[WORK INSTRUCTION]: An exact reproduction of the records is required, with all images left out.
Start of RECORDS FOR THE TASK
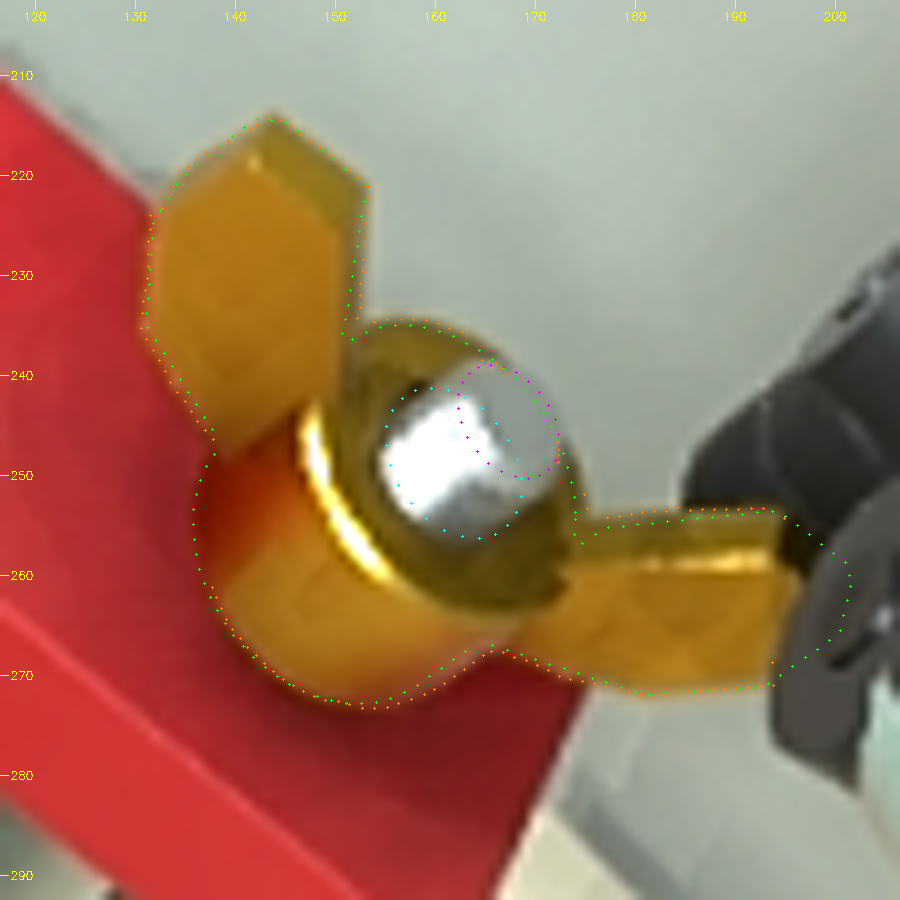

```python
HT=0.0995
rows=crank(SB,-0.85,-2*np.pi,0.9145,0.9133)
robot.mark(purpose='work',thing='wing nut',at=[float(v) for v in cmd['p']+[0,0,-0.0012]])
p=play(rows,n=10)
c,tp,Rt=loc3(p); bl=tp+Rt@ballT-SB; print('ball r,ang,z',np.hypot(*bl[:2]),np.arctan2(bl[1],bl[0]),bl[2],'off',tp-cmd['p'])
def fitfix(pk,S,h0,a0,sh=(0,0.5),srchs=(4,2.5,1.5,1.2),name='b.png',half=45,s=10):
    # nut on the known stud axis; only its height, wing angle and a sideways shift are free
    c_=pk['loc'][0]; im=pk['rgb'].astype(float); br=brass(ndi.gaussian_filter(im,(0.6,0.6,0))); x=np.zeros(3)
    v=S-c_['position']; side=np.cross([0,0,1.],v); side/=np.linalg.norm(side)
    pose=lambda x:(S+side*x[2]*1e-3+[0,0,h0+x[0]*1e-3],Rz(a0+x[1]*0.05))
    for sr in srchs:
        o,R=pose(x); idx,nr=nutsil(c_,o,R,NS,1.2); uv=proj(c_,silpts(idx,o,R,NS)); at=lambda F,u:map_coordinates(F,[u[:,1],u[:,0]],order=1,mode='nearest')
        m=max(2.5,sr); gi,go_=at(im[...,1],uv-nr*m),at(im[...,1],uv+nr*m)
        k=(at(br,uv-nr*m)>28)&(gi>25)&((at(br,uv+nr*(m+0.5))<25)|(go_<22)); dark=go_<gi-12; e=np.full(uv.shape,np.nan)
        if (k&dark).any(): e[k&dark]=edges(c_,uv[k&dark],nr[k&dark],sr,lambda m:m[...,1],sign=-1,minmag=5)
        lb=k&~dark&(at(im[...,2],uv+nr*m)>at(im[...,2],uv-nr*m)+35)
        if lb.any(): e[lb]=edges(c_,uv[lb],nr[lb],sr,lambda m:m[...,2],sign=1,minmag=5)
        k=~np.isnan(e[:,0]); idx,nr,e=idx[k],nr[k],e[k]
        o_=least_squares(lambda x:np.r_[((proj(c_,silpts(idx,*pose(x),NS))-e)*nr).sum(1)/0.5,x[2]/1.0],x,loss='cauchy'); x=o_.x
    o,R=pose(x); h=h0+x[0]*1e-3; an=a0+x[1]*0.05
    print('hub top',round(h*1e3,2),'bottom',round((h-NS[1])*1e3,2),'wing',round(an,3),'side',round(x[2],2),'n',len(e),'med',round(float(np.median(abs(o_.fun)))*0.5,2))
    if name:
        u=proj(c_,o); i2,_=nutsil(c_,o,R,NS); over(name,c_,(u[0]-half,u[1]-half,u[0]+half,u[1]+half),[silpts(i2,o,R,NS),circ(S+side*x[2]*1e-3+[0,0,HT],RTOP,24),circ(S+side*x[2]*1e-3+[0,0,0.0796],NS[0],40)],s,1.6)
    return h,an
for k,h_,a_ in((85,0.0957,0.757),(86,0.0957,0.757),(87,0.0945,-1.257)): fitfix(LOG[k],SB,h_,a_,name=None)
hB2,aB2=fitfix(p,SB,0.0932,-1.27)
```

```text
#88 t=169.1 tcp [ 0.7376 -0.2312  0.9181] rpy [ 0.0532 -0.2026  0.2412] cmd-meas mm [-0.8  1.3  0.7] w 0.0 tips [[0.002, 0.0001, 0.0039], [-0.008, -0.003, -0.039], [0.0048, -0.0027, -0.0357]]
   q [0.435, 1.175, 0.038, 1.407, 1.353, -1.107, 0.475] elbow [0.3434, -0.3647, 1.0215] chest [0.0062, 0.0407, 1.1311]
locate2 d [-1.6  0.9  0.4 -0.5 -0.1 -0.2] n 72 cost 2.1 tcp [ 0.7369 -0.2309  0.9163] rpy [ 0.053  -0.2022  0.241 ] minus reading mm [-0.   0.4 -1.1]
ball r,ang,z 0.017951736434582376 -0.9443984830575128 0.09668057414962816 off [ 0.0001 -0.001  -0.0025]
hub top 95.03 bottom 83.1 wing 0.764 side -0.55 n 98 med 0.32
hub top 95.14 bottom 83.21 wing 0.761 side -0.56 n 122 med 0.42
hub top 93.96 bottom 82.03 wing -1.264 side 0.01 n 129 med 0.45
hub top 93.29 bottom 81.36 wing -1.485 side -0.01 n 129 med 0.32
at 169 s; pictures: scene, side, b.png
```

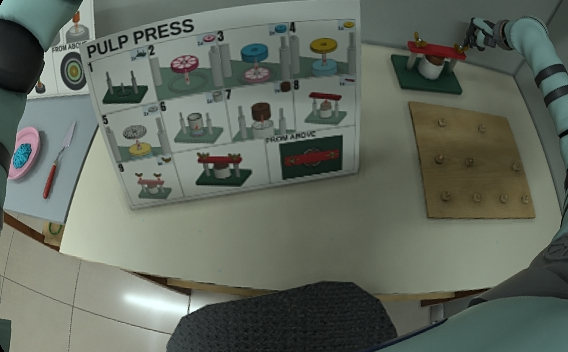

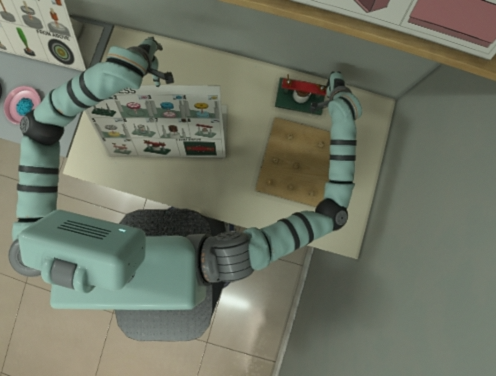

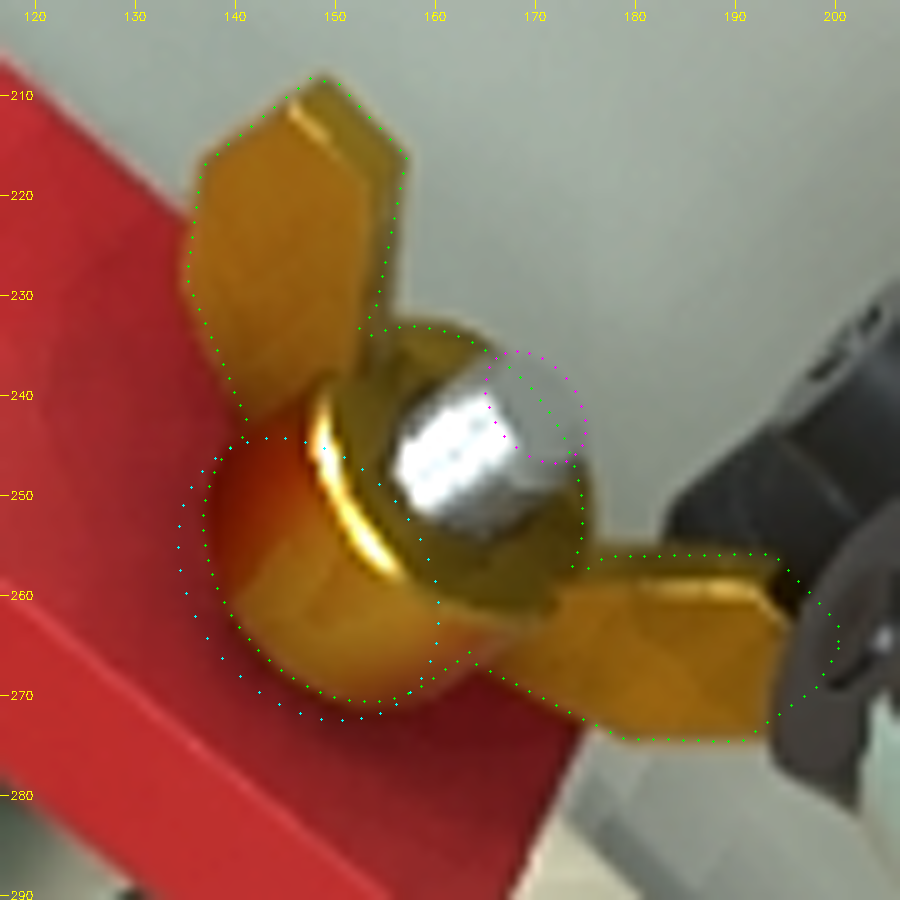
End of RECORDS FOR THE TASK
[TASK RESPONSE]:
```python
HT=0.0995
rows=crank(SB,-0.85,-2*np.pi,0.9145,0.9133)
robot.mark(purpose='work',thing='wing nut',at=[float(v) for v in cmd['p']+[0,0,-0.0012]])
p=play(rows,n=10)
c,tp,Rt=loc3(p); bl=tp+Rt@ballT-SB; print('ball r,ang,z',np.hypot(*bl[:2]),np.arctan2(bl[1],bl[0]),bl[2],'off',tp-cmd['p'])
def fitfix(pk,S,h0,a0,sh=(0,0.5),srchs=(4,2.5,1.5,1.2),name='b.png',half=45,s=10):
    # nut on the known stud axis; only its height, wing angle and a sideways shift are free
    c_=pk['loc'][0]; im=pk['rgb'].astype(float); br=brass(ndi.gaussian_filter(im,(0.6,0.6,0))); x=np.zeros(3)
    v=S-c_['position']; side=np.cross([0,0,1.],v); side/=np.linalg.norm(side)
    pose=lambda x:(S+side*x[2]*1e-3+[0,0,h0+x[0]*1e-3],Rz(a0+x[1]*0.05))
    for sr in srchs:
        o,R=pose(x); idx,nr=nutsil(c_,o,R,NS,1.2); uv=proj(c_,silpts(idx,o,R,NS)); at=lambda F,u:map_coordinates(F,[u[:,1],u[:,0]],order=1,mode='nearest')
        m=max(2.5,sr); gi,go_=at(im[...,1],uv-nr*m),at(im[...,1],uv+nr*m)
        k=(at(br,uv-nr*m)>28)&(gi>25)&((at(br,uv+nr*(m+0.5))<25)|(go_<22)); dark=go_<gi-12; e=np.full(uv.shape,np.nan)
        if (k&dark).any(): e[k&dark]=edges(c_,uv[k&dark],nr[k&dark],sr,lambda m:m[...,1],sign=-1,minmag=5)
        lb=k&~dark&(at(im[...,2],uv+nr*m)>at(im[...,2],uv-nr*m)+35)
        if lb.any(): e[lb]=edges(c_,uv[lb],nr[lb],sr,lambda m:m[...,2],sign=1,minmag=5)
        k=~np.isnan(e[:,0]); idx,nr,e=idx[k],nr[k],e[k]
        o_=least_squares(lambda x:np.r_[((proj(c_,silpts(idx,*pose(x),NS))-e)*nr).sum(1)/0.5,x[2]/1.0],x,loss='cauchy'); x=o_.x
    o,R=pose(x); h=h0+x[0]*1e-3; an=a0+x[1]*0.05
    print('hub top',round(h*1e3,2),'bottom',round((h-NS[1])*1e3,2),'wing',round(an,3),'side',round(x[2],2),'n',len(e),'med',round(float(np.median(abs(o_.fun)))*0.5,2))
    if name:
        u=proj(c_,o); i2,_=nutsil(c_,o,R,NS); over(name,c_,(u[0]-half,u[1]-half,u[0]+half,u[1]+half),[silpts(i2,o,R,NS),circ(S+side*x[2]*1e-3+[0,0,HT],RTOP,24),circ(S+side*x[2]*1e-3+[0,0,0.0796],NS[0],40)],s,1.6)
    return h,an
for k,h_,a_ in((85,0.0957,0.757),(86,0.0957,0.757),(87,0.0945,-1.257)): fitfix(LOG[k],SB,h_,a_,name=None)
hB2,aB2=fitfix(p,SB,0.0932,-1.27)
```

```text
#88 t=169.1 tcp [ 0.7376 -0.2312  0.9181] rpy [ 0.0532 -0.2026  0.2412] cmd-meas mm [-0.8  1.3  0.7] w 0.0 tips [[0.002, 0.0001, 0.0039], [-0.008, -0.003, -0.039], [0.0048, -0.0027, -0.0357]]
   q [0.435, 1.175, 0.038, 1.407, 1.353, -1.107, 0.475] elbow [0.3434, -0.3647, 1.0215] chest [0.0062, 0.0407, 1.1311]
locate2 d [-1.6  0.9  0.4 -0.5 -0.1 -0.2] n 72 cost 2.1 tcp [ 0.7369 -0.2309  0.9163] rpy [ 0.053  -0.2022  0.241 ] minus reading mm [-0.   0.4 -1.1]
ball r,ang,z 0.017951736434582376 -0.9443984830575128 0.09668057414962816 off [ 0.0001 -0.001  -0.0025]
hub top 95.03 bottom 83.1 wing 0.764 side -0.55 n 98 med 0.32
hub top 95.14 bottom 83.21 wing 0.761 side -0.56 n 122 med 0.42
hub top 93.96 bottom 82.03 wing -1.264 side 0.01 n 129 med 0.45
hub top 93.29 bottom 81.36 wing -1.485 side -0.01 n 129 med 0.32
at 169 s; pictures: scene, side, b.png
```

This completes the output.